We used ArcGIS 10.3 and R statistical software to assess behavior of individuals released on or close to habitat boundaries (applicable to U and AF clutches). We plotted python movement within different land cover categories using ArcGIS 10.3 and Land Use / Land Cover data from Florida Cooperative Land Cover Map, version 3.0 and merged additional geospatial data on canals and ditches from the South Florida Water Management District and direct observation in the field.

For all clutches, we tested the movement bearings of snakes 10-days post release (when the majority of snakes had moved at least 10 m from the clutch site) to determine whether the initial movement from the clutch site was significantly different from random. We predicted that snakes released in homogenous habitat would disperse randomly from the clutch site (FW and UP), while we predicted that snakes released at habitat boundaries (AF and U) would orient toward preferred habitat. The snakes from the AF clutch were released at a habitat boundary of agricultural fields and forested wetland; north and east of the clutch site contained agricultural canal systems and south of the clutch site contained herbaceous/woody wetland. We used the V-test to determine whether the initial movement bearings of snakes were significantly oriented toward wetland habitat (south of the clutch site) or canal systems (north/east of the clutch site). The AF clutch was released in close proximity to canals and wetland habitat. We conducted a V-test to determine whether the initial movement bearings of snakes were oriented toward wetland habitat or canal systems (north of the clutch site).

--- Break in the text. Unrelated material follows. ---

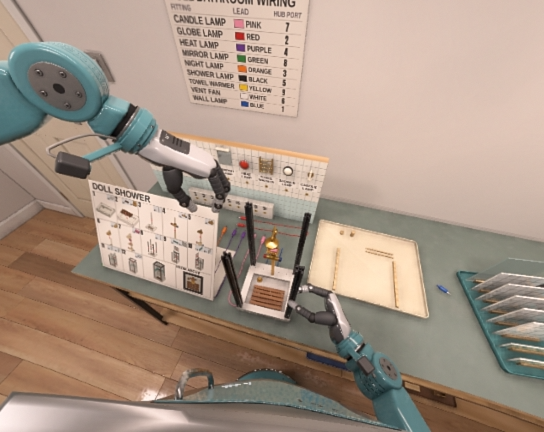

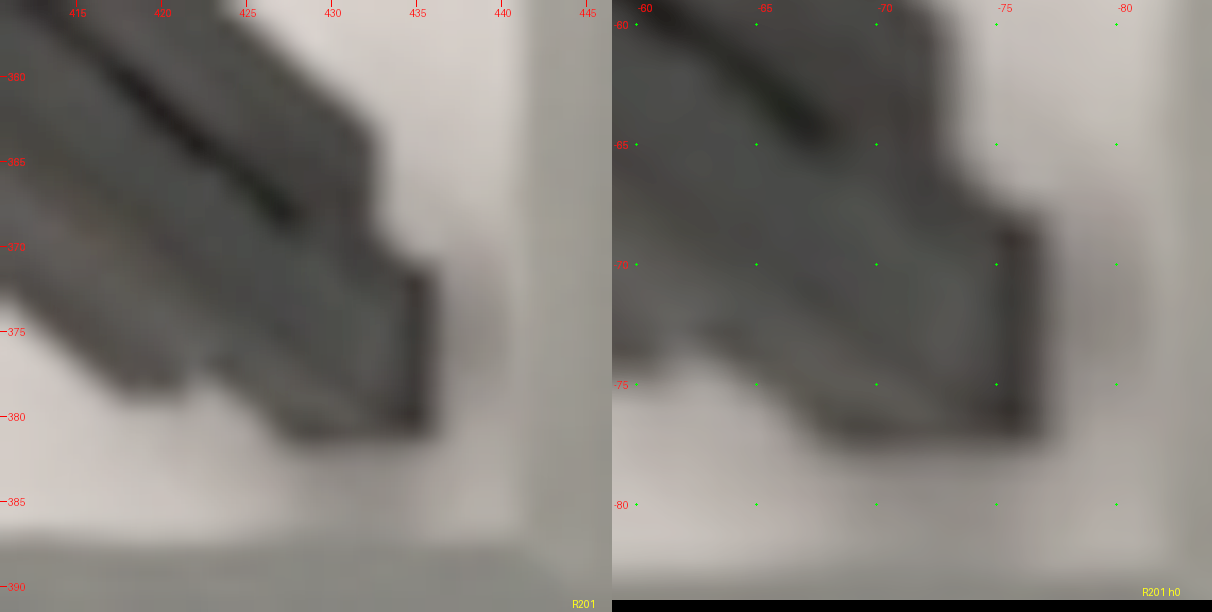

We conducted an additional analysis for the U clutch to determine whether snakes avoided high-intensity urbanized habitat. The U clutch was released in proximity to, but not directly adjacent to, high-intensity urbanized habitat. We investigated habitat boundary behavior in response to high-intensity urbanization using a Monte Carlo approach by generating 1000 random walk paths for each snake using the empirical distribution of step sizes and starting each simulated snake at the release location of the python clutch [42]. Using an alpha of 0.05, we rejected the null hypothesis of no response to habitat boundary if the observed number of habitat crossings by each python fell into the lower 5% of the frequency distribution of number of boundary crossing events from the randomized paths.